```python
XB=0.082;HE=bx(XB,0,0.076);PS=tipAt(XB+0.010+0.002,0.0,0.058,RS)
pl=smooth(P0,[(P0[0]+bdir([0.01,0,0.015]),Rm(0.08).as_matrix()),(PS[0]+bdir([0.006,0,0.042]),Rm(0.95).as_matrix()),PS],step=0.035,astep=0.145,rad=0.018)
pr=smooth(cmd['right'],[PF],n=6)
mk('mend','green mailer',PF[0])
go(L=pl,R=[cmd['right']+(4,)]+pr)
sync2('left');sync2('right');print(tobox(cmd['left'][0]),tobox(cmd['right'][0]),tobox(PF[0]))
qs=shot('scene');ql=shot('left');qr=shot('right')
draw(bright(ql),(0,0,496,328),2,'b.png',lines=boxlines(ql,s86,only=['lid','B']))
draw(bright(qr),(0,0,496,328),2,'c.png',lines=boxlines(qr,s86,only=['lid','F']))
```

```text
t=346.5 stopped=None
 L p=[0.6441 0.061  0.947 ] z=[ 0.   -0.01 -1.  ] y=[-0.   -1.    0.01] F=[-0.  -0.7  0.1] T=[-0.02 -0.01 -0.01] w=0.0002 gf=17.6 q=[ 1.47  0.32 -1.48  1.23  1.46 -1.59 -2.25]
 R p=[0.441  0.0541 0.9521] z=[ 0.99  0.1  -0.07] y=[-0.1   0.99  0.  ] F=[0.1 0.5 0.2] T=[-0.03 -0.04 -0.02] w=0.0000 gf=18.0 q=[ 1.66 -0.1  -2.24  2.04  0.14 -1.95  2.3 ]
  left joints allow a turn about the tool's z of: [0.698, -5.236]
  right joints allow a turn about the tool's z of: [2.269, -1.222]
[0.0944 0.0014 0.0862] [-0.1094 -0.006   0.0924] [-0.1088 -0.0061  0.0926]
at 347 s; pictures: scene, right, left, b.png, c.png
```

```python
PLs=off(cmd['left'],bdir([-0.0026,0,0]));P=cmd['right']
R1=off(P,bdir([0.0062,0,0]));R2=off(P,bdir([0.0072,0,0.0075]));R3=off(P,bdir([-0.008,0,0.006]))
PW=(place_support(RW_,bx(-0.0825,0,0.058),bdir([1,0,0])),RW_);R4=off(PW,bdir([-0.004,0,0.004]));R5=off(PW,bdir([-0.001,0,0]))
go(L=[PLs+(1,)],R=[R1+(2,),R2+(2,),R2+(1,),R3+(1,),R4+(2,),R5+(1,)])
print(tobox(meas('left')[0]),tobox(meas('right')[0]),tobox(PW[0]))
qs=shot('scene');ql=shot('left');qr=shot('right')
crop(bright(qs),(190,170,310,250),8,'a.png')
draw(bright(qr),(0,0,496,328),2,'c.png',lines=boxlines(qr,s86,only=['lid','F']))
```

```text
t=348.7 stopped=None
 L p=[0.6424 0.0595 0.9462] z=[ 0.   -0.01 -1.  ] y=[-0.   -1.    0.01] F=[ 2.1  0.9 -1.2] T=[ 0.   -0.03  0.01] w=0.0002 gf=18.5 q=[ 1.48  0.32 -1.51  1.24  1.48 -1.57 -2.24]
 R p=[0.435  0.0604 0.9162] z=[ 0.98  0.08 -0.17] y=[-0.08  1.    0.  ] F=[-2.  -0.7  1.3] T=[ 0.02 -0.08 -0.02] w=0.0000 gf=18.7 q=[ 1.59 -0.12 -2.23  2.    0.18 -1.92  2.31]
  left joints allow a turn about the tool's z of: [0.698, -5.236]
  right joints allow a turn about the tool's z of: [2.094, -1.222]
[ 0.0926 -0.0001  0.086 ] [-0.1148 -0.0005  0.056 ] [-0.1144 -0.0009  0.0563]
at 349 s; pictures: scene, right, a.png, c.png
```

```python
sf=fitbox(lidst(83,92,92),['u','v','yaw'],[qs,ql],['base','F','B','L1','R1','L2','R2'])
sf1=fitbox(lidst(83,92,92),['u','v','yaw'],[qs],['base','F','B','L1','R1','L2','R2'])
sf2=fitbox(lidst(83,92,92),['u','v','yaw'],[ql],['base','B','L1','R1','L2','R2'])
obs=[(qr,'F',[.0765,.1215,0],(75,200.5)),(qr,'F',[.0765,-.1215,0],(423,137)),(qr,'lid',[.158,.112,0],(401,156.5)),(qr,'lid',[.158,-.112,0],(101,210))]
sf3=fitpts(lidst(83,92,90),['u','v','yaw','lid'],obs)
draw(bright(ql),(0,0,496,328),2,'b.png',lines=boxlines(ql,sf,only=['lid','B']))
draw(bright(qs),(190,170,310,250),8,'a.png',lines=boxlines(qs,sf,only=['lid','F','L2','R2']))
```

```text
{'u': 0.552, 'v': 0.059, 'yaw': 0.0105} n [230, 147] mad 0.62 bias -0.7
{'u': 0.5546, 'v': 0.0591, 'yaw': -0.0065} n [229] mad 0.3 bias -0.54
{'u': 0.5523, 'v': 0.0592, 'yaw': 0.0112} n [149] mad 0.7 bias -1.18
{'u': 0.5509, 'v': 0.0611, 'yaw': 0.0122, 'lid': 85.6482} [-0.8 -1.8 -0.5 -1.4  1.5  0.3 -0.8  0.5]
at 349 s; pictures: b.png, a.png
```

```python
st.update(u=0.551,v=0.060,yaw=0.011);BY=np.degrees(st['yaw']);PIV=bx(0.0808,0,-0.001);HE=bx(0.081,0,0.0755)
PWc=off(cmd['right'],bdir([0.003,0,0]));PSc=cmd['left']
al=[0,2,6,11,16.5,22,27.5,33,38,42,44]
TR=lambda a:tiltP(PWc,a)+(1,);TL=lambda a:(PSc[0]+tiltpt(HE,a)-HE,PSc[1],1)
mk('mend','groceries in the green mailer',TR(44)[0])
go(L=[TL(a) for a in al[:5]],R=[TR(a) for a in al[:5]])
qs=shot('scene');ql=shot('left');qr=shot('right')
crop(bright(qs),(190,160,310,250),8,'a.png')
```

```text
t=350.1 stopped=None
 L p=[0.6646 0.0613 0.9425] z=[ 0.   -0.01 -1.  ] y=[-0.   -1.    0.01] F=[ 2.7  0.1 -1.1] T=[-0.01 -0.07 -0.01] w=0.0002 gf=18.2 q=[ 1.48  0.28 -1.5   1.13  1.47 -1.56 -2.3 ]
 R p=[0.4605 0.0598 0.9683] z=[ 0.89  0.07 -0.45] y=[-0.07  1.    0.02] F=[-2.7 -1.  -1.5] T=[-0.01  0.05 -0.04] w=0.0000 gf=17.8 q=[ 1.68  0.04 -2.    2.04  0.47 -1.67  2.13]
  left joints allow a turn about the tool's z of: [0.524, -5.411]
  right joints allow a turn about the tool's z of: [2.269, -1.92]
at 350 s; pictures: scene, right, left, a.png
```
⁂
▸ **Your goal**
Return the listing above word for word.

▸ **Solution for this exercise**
```python
XB=0.082;HE=bx(XB,0,0.076);PS=tipAt(XB+0.010+0.002,0.0,0.058,RS)
pl=smooth(P0,[(P0[0]+bdir([0.01,0,0.015]),Rm(0.08).as_matrix()),(PS[0]+bdir([0.006,0,0.042]),Rm(0.95).as_matrix()),PS],step=0.035,astep=0.145,rad=0.018)
pr=smooth(cmd['right'],[PF],n=6)
mk('mend','green mailer',PF[0])
go(L=pl,R=[cmd['right']+(4,)]+pr)
sync2('left');sync2('right');print(tobox(cmd['left'][0]),tobox(cmd['right'][0]),tobox(PF[0]))
qs=shot('scene');ql=shot('left');qr=shot('right')
draw(bright(ql),(0,0,496,328),2,'b.png',lines=boxlines(ql,s86,only=['lid','B']))
draw(bright(qr),(0,0,496,328),2,'c.png',lines=boxlines(qr,s86,only=['lid','F']))
```

```text
t=346.5 stopped=None
 L p=[0.6441 0.061  0.947 ] z=[ 0.   -0.01 -1.  ] y=[-0.   -1.    0.01] F=[-0.  -0.7  0.1] T=[-0.02 -0.01 -0.01] w=0.0002 gf=17.6 q=[ 1.47  0.32 -1.48  1.23  1.46 -1.59 -2.25]
 R p=[0.441  0.0541 0.9521] z=[ 0.99  0.1  -0.07] y=[-0.1   0.99  0.  ] F=[0.1 0.5 0.2] T=[-0.03 -0.04 -0.02] w=0.0000 gf=18.0 q=[ 1.66 -0.1  -2.24  2.04  0.14 -1.95  2.3 ]
  left joints allow a turn about the tool's z of: [0.698, -5.236]
  right joints allow a turn about the tool's z of: [2.269, -1.222]
[0.0944 0.0014 0.0862] [-0.1094 -0.006   0.0924] [-0.1088 -0.0061  0.0926]
at 347 s; pictures: scene, right, left, b.png, c.png
```

```python
PLs=off(cmd['left'],bdir([-0.0026,0,0]));P=cmd['right']
R1=off(P,bdir([0.0062,0,0]));R2=off(P,bdir([0.0072,0,0.0075]));R3=off(P,bdir([-0.008,0,0.006]))
PW=(place_support(RW_,bx(-0.0825,0,0.058),bdir([1,0,0])),RW_);R4=off(PW,bdir([-0.004,0,0.004]));R5=off(PW,bdir([-0.001,0,0]))
go(L=[PLs+(1,)],R=[R1+(2,),R2+(2,),R2+(1,),R3+(1,),R4+(2,),R5+(1,)])
print(tobox(meas('left')[0]),tobox(meas('right')[0]),tobox(PW[0]))
qs=shot('scene');ql=shot('left');qr=shot('right')
crop(bright(qs),(190,170,310,250),8,'a.png')
draw(bright(qr),(0,0,496,328),2,'c.png',lines=boxlines(qr,s86,only=['lid','F']))
```

```text
t=348.7 stopped=None
 L p=[0.6424 0.0595 0.9462] z=[ 0.   -0.01 -1.  ] y=[-0.   -1.    0.01] F=[ 2.1  0.9 -1.2] T=[ 0.   -0.03  0.01] w=0.0002 gf=18.5 q=[ 1.48  0.32 -1.51  1.24  1.48 -1.57 -2.24]
 R p=[0.435  0.0604 0.9162] z=[ 0.98  0.08 -0.17] y=[-0.08  1.    0.  ] F=[-2.  -0.7  1.3] T=[ 0.02 -0.08 -0.02] w=0.0000 gf=18.7 q=[ 1.59 -0.12 -2.23  2.    0.18 -1.92  2.31]
  left joints allow a turn about the tool's z of: [0.698, -5.236]
  right joints allow a turn about the tool's z of: [2.094, -1.222]
[ 0.0926 -0.0001  0.086 ] [-0.1148 -0.0005  0.056 ] [-0.1144 -0.0009  0.0563]
at 349 s; pictures: scene, right, a.png, c.png
```

```python
sf=fitbox(lidst(83,92,92),['u','v','yaw'],[qs,ql],['base','F','B','L1','R1','L2','R2'])
sf1=fitbox(lidst(83,92,92),['u','v','yaw'],[qs],['base','F','B','L1','R1','L2','R2'])
sf2=fitbox(lidst(83,92,92),['u','v','yaw'],[ql],['base','B','L1','R1','L2','R2'])
obs=[(qr,'F',[.0765,.1215,0],(75,200.5)),(qr,'F',[.0765,-.1215,0],(423,137)),(qr,'lid',[.158,.112,0],(401,156.5)),(qr,'lid',[.158,-.112,0],(101,210))]
sf3=fitpts(lidst(83,92,90),['u','v','yaw','lid'],obs)
draw(bright(ql),(0,0,496,328),2,'b.png',lines=boxlines(ql,sf,only=['lid','B']))
draw(bright(qs),(190,170,310,250),8,'a.png',lines=boxlines(qs,sf,only=['lid','F','L2','R2']))
```

```text
{'u': 0.552, 'v': 0.059, 'yaw': 0.0105} n [230, 147] mad 0.62 bias -0.7
{'u': 0.5546, 'v': 0.0591, 'yaw': -0.0065} n [229] mad 0.3 bias -0.54
{'u': 0.5523, 'v': 0.0592, 'yaw': 0.0112} n [149] mad 0.7 bias -1.18
{'u': 0.5509, 'v': 0.0611, 'yaw': 0.0122, 'lid': 85.6482} [-0.8 -1.8 -0.5 -1.4  1.5  0.3 -0.8  0.5]
at 349 s; pictures: b.png, a.png
```

```python
st.update(u=0.551,v=0.060,yaw=0.011);BY=np.degrees(st['yaw']);PIV=bx(0.0808,0,-0.001);HE=bx(0.081,0,0.0755)
PWc=off(cmd['right'],bdir([0.003,0,0]));PSc=cmd['left']
al=[0,2,6,11,16.5,22,27.5,33,38,42,44]
TR=lambda a:tiltP(PWc,a)+(1,);TL=lambda a:(PSc[0]+tiltpt(HE,a)-HE,PSc[1],1)
mk('mend','groceries in the green mailer',TR(44)[0])
go(L=[TL(a) for a in al[:5]],R=[TR(a) for a in al[:5]])
qs=shot('scene');ql=shot('left');qr=shot('right')
crop(bright(qs),(190,160,310,250),8,'a.png')
```

```text
t=350.1 stopped=None
 L p=[0.6646 0.0613 0.9425] z=[ 0.   -0.01 -1.  ] y=[-0.   -1.    0.01] F=[ 2.7  0.1 -1.1] T=[-0.01 -0.07 -0.01] w=0.0002 gf=18.2 q=[ 1.48  0.28 -1.5   1.13  1.47 -1.56 -2.3 ]
 R p=[0.4605 0.0598 0.9683] z=[ 0.89  0.07 -0.45] y=[-0.07  1.    0.02] F=[-2.7 -1.  -1.5] T=[-0.01  0.05 -0.04] w=0.0000 gf=17.8 q=[ 1.68  0.04 -2.    2.04  0.47 -1.67  2.13]
  left joints allow a turn about the tool's z of: [0.524, -5.411]
  right joints allow a turn about the tool's z of: [2.269, -1.92]
at 350 s; pictures: scene, right, left, a.png
```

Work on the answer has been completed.